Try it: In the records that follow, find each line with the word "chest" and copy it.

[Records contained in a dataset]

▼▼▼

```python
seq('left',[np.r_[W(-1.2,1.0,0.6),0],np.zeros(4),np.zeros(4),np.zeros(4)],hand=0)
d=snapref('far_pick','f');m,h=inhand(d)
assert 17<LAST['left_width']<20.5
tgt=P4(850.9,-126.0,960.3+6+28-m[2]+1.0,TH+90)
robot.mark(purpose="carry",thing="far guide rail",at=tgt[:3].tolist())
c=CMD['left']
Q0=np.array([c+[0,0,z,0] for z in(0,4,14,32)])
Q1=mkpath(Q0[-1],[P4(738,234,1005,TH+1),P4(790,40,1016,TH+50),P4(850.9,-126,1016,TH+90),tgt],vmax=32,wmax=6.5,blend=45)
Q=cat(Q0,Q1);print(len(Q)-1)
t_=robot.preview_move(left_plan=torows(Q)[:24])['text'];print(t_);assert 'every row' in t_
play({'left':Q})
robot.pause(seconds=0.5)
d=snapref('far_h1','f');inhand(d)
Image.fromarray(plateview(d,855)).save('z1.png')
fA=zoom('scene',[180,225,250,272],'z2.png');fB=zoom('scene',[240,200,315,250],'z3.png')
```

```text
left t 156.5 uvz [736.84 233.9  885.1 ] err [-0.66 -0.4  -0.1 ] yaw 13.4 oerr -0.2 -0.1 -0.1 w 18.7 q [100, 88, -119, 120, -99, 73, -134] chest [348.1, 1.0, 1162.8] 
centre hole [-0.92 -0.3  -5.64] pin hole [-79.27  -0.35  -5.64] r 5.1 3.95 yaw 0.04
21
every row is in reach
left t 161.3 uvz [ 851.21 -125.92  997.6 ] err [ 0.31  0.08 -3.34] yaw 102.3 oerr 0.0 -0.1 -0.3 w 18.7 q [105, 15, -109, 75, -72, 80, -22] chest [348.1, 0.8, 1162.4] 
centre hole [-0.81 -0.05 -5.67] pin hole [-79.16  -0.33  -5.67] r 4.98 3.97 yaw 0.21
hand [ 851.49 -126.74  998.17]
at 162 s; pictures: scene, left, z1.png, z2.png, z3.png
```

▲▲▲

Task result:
left t 156.5 uvz [736.84 233.9  885.1 ] err [-0.66 -0.4  -0.1 ] yaw 13.4 oerr -0.2 -0.1 -0.1 w 18.7 q [100, 88, -119, 120, -99, 73, -134] chest [348.1, 1.0, 1162.8] 
left t 161.3 uvz [ 851.21 -125.92  997.6 ] err [ 0.31  0.08 -3.34] yaw 102.3 oerr 0.0 -0.1 -0.3 w 18.7 q [105, 15, -109, 75, -72, 80, -22] chest [348.1, 0.8, 1162.4] 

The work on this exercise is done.